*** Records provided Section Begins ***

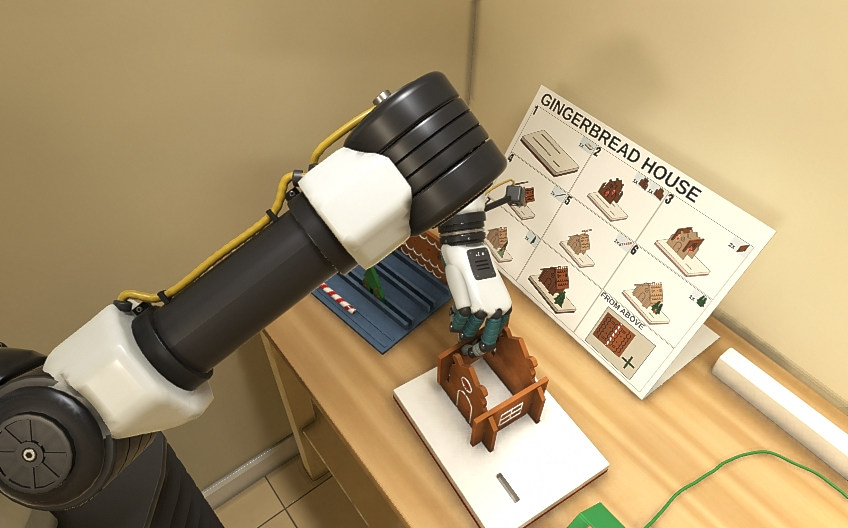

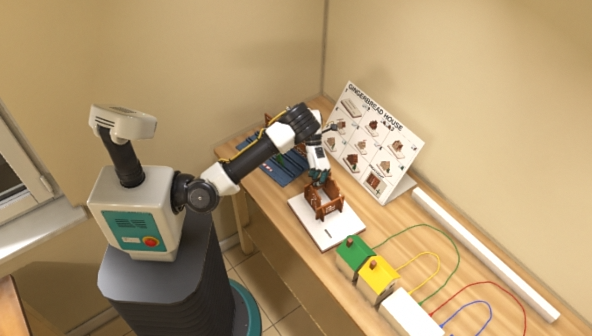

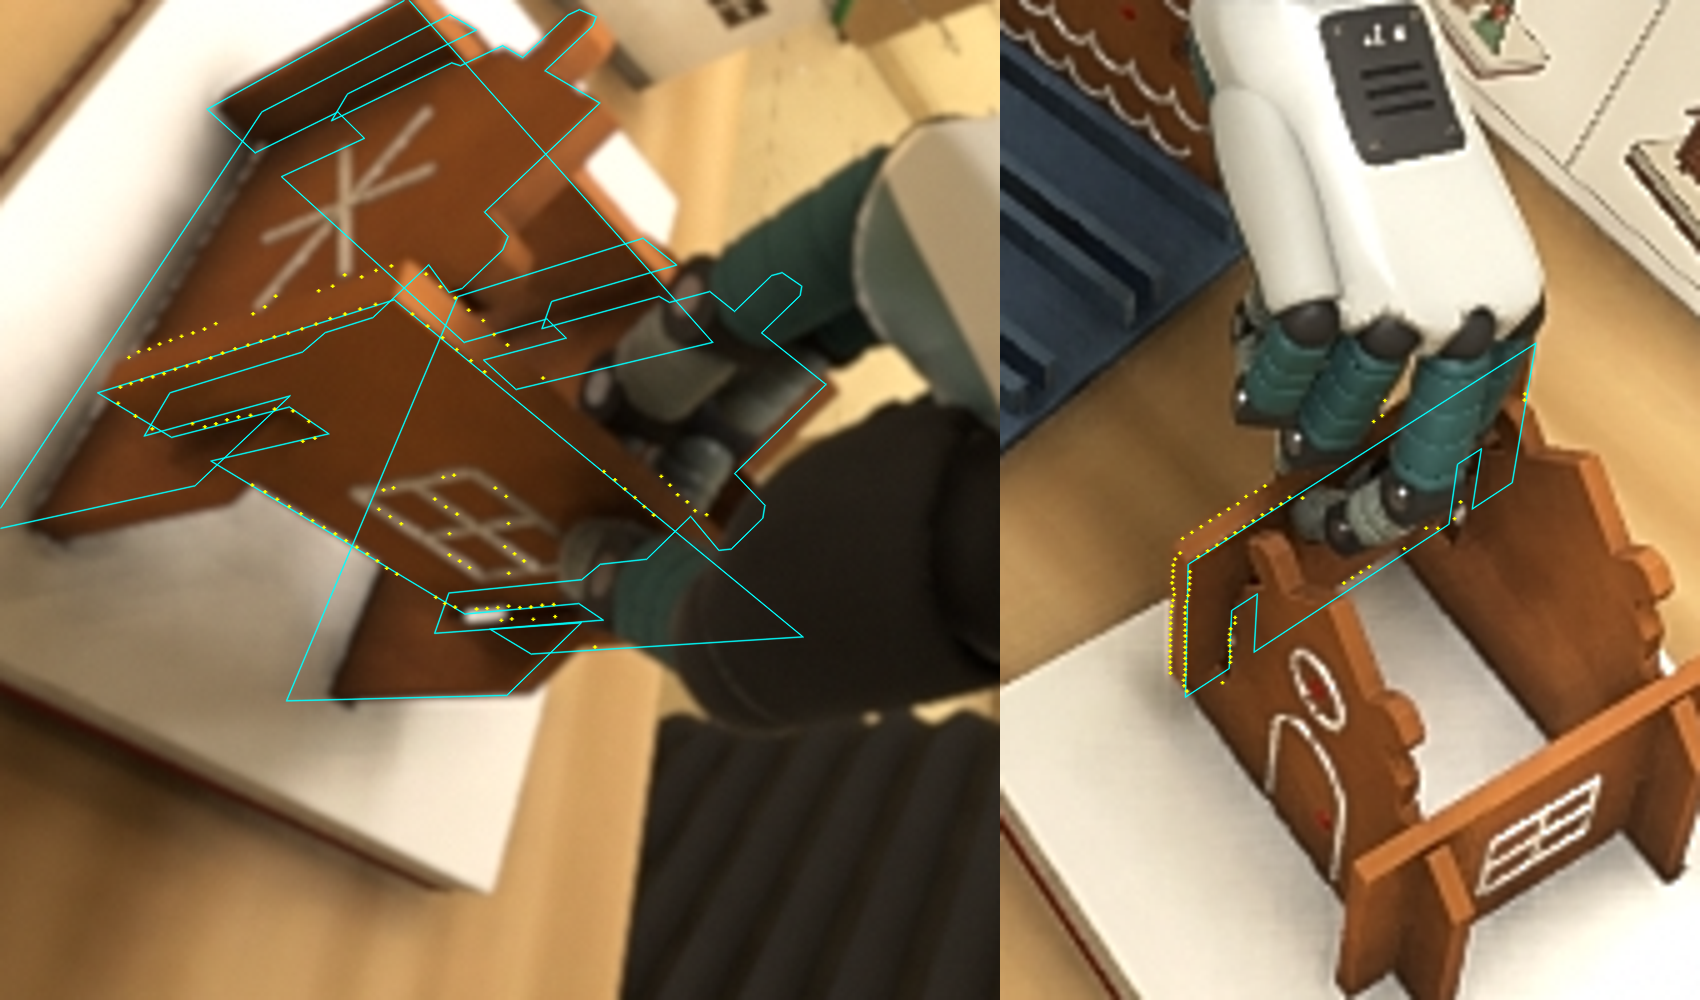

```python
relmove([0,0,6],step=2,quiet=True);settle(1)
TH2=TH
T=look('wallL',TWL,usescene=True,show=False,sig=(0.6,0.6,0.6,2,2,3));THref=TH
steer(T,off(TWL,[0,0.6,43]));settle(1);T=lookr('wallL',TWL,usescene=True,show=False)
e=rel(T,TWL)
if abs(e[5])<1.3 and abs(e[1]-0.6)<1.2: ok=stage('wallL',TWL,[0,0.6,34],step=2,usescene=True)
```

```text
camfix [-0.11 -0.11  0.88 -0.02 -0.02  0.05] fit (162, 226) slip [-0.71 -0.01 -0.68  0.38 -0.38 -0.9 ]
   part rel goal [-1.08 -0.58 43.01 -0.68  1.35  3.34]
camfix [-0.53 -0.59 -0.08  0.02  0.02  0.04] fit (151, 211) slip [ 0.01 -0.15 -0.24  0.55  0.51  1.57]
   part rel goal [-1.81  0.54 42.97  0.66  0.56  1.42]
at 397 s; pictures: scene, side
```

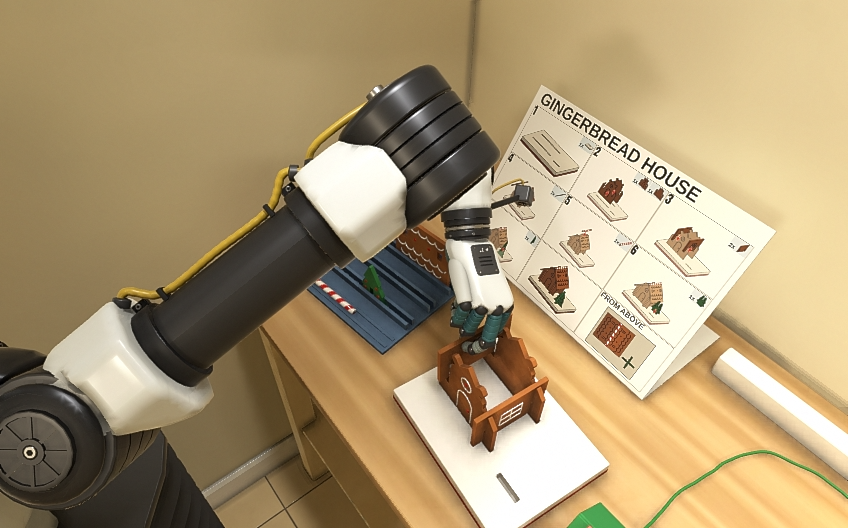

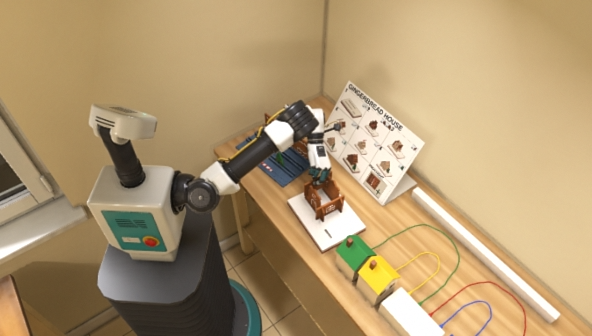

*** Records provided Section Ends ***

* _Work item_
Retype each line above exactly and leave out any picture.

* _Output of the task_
```python
relmove([0,0,6],step=2,quiet=True);settle(1)
TH2=TH
T=look('wallL',TWL,usescene=True,show=False,sig=(0.6,0.6,0.6,2,2,3));THref=TH
steer(T,off(TWL,[0,0.6,43]));settle(1);T=lookr('wallL',TWL,usescene=True,show=False)
e=rel(T,TWL)
if abs(e[5])<1.3 and abs(e[1]-0.6)<1.2: ok=stage('wallL',TWL,[0,0.6,34],step=2,usescene=True)
```

```text
camfix [-0.11 -0.11  0.88 -0.02 -0.02  0.05] fit (162, 226) slip [-0.71 -0.01 -0.68  0.38 -0.38 -0.9 ]
   part rel goal [-1.08 -0.58 43.01 -0.68  1.35  3.34]
camfix [-0.53 -0.59 -0.08  0.02  0.02  0.04] fit (151, 211) slip [ 0.01 -0.15 -0.24  0.55  0.51  1.57]
   part rel goal [-1.81  0.54 42.97  0.66  0.56  1.42]
at 397 s; pictures: scene, side
```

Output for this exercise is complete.